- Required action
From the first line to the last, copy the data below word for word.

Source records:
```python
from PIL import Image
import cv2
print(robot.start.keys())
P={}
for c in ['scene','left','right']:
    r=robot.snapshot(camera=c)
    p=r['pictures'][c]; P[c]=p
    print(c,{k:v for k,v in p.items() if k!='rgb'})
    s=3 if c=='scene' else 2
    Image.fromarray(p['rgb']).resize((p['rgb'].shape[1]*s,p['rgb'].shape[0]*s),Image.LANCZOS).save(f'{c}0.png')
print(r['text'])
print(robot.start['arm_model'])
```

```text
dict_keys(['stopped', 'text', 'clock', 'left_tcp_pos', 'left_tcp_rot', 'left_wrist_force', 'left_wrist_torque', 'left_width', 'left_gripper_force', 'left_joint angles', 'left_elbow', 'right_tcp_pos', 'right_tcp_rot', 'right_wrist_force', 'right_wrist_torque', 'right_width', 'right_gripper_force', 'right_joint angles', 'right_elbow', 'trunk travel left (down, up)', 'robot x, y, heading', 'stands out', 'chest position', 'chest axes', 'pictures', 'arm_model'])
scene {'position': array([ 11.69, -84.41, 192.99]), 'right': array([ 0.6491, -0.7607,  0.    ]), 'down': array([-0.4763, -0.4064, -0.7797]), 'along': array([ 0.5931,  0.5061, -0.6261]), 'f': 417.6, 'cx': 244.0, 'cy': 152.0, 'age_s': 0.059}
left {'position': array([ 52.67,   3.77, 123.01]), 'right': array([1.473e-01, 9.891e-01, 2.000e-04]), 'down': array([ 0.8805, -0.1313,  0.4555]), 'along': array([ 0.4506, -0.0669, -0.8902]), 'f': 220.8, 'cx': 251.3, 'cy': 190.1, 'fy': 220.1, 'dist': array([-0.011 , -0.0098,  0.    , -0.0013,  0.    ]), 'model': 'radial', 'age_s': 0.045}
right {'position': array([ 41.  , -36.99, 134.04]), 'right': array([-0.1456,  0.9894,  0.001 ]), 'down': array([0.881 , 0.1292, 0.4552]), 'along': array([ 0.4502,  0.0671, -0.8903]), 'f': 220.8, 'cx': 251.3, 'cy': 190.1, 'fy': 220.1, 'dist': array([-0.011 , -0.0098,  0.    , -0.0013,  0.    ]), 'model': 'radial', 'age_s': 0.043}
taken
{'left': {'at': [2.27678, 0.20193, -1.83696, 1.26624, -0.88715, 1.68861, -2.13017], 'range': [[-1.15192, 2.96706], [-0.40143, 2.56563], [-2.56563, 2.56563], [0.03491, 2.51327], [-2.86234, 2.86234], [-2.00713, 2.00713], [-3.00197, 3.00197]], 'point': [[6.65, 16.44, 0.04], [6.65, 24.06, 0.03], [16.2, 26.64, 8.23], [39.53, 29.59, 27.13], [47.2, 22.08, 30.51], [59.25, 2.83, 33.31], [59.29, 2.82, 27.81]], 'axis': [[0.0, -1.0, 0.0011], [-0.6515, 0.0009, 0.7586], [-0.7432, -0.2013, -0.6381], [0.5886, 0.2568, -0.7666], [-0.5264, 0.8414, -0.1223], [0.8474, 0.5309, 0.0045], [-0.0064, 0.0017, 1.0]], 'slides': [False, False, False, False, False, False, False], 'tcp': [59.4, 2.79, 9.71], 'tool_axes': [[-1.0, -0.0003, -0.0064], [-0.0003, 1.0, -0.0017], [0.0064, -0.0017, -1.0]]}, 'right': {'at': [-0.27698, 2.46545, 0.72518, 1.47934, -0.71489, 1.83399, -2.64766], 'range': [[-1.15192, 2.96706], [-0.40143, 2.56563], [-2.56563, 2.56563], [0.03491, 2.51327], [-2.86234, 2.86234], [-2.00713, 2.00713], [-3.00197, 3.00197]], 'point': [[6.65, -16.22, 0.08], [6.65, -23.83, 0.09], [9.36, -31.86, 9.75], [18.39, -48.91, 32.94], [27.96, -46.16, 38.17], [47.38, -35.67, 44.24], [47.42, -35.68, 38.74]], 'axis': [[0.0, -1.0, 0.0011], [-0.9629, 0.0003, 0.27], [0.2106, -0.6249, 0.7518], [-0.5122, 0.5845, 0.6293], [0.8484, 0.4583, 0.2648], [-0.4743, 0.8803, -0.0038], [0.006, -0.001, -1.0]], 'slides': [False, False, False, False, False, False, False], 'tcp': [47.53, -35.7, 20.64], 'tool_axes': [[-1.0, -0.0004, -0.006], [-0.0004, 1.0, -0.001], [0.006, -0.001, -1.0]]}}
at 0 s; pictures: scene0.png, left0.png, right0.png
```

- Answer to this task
```python
from PIL import Image
import cv2
print(robot.start.keys())
P={}
for c in ['scene','left','right']:
    r=robot.snapshot(camera=c)
    p=r['pictures'][c]; P[c]=p
    print(c,{k:v for k,v in p.items() if k!='rgb'})
    s=3 if c=='scene' else 2
    Image.fromarray(p['rgb']).resize((p['rgb'].shape[1]*s,p['rgb'].shape[0]*s),Image.LANCZOS).save(f'{c}0.png')
print(r['text'])
print(robot.start['arm_model'])
```

```text
dict_keys(['stopped', 'text', 'clock', 'left_tcp_pos', 'left_tcp_rot', 'left_wrist_force', 'left_wrist_torque', 'left_width', 'left_gripper_force', 'left_joint angles', 'left_elbow', 'right_tcp_pos', 'right_tcp_rot', 'right_wrist_force', 'right_wrist_torque', 'right_width', 'right_gripper_force', 'right_joint angles', 'right_elbow', 'trunk travel left (down, up)', 'robot x, y, heading', 'stands out', 'chest position', 'chest axes', 'pictures', 'arm_model'])
scene {'position': array([ 11.69, -84.41, 192.99]), 'right': array([ 0.6491, -0.7607,  0.    ]), 'down': array([-0.4763, -0.4064, -0.7797]), 'along': array([ 0.5931,  0.5061, -0.6261]), 'f': 417.6, 'cx': 244.0, 'cy': 152.0, 'age_s': 0.059}
left {'position': array([ 52.67,   3.77, 123.01]), 'right': array([1.473e-01, 9.891e-01, 2.000e-04]), 'down': array([ 0.8805, -0.1313,  0.4555]), 'along': array([ 0.4506, -0.0669, -0.8902]), 'f': 220.8, 'cx': 251.3, 'cy': 190.1, 'fy': 220.1, 'dist': array([-0.011 , -0.0098,  0.    , -0.0013,  0.    ]), 'model': 'radial', 'age_s': 0.045}
right {'position': array([ 41.  , -36.99, 134.04]), 'right': array([-0.1456,  0.9894,  0.001 ]), 'down': array([0.881 , 0.1292, 0.4552]), 'along': array([ 0.4502,  0.0671, -0.8903]), 'f': 220.8, 'cx': 251.3, 'cy': 190.1, 'fy': 220.1, 'dist': array([-0.011 , -0.0098,  0.    , -0.0013,  0.    ]), 'model': 'radial', 'age_s': 0.043}
taken
{'left': {'at': [2.27678, 0.20193, -1.83696, 1.26624, -0.88715, 1.68861, -2.13017], 'range': [[-1.15192, 2.96706], [-0.40143, 2.56563], [-2.56563, 2.56563], [0.03491, 2.51327], [-2.86234, 2.86234], [-2.00713, 2.00713], [-3.00197, 3.00197]], 'point': [[6.65, 16.44, 0.04], [6.65, 24.06, 0.03], [16.2, 26.64, 8.23], [39.53, 29.59, 27.13], [47.2, 22.08, 30.51], [59.25, 2.83, 33.31], [59.29, 2.82, 27.81]], 'axis': [[0.0, -1.0, 0.0011], [-0.6515, 0.0009, 0.7586], [-0.7432, -0.2013, -0.6381], [0.5886, 0.2568, -0.7666], [-0.5264, 0.8414, -0.1223], [0.8474, 0.5309, 0.0045], [-0.0064, 0.0017, 1.0]], 'slides': [False, False, False, False, False, False, False], 'tcp': [59.4, 2.79, 9.71], 'tool_axes': [[-1.0, -0.0003, -0.0064], [-0.0003, 1.0, -0.0017], [0.0064, -0.0017, -1.0]]}, 'right': {'at': [-0.27698, 2.46545, 0.72518, 1.47934, -0.71489, 1.83399, -2.64766], 'range': [[-1.15192, 2.96706], [-0.40143, 2.56563], [-2.56563, 2.56563], [0.03491, 2.51327], [-2.86234, 2.86234], [-2.00713, 2.00713], [-3.00197, 3.00197]], 'point': [[6.65, -16.22, 0.08], [6.65, -23.83, 0.09], [9.36, -31.86, 9.75], [18.39, -48.91, 32.94], [27.96, -46.16, 38.17], [47.38, -35.67, 44.24], [47.42, -35.68, 38.74]], 'axis': [[0.0, -1.0, 0.0011], [-0.9629, 0.0003, 0.27], [0.2106, -0.6249, 0.7518], [-0.5122, 0.5845, 0.6293], [0.8484, 0.4583, 0.2648], [-0.4743, 0.8803, -0.0038], [0.006, -0.001, -1.0]], 'slides': [False, False, False, False, False, False, False], 'tcp': [47.53, -35.7, 20.64], 'tool_axes': [[-1.0, -0.0004, -0.006], [-0.0004, 1.0, -0.001], [0.006, -0.001, -1.0]]}}
at 0 s; pictures: scene0.png, left0.png, right0.png
```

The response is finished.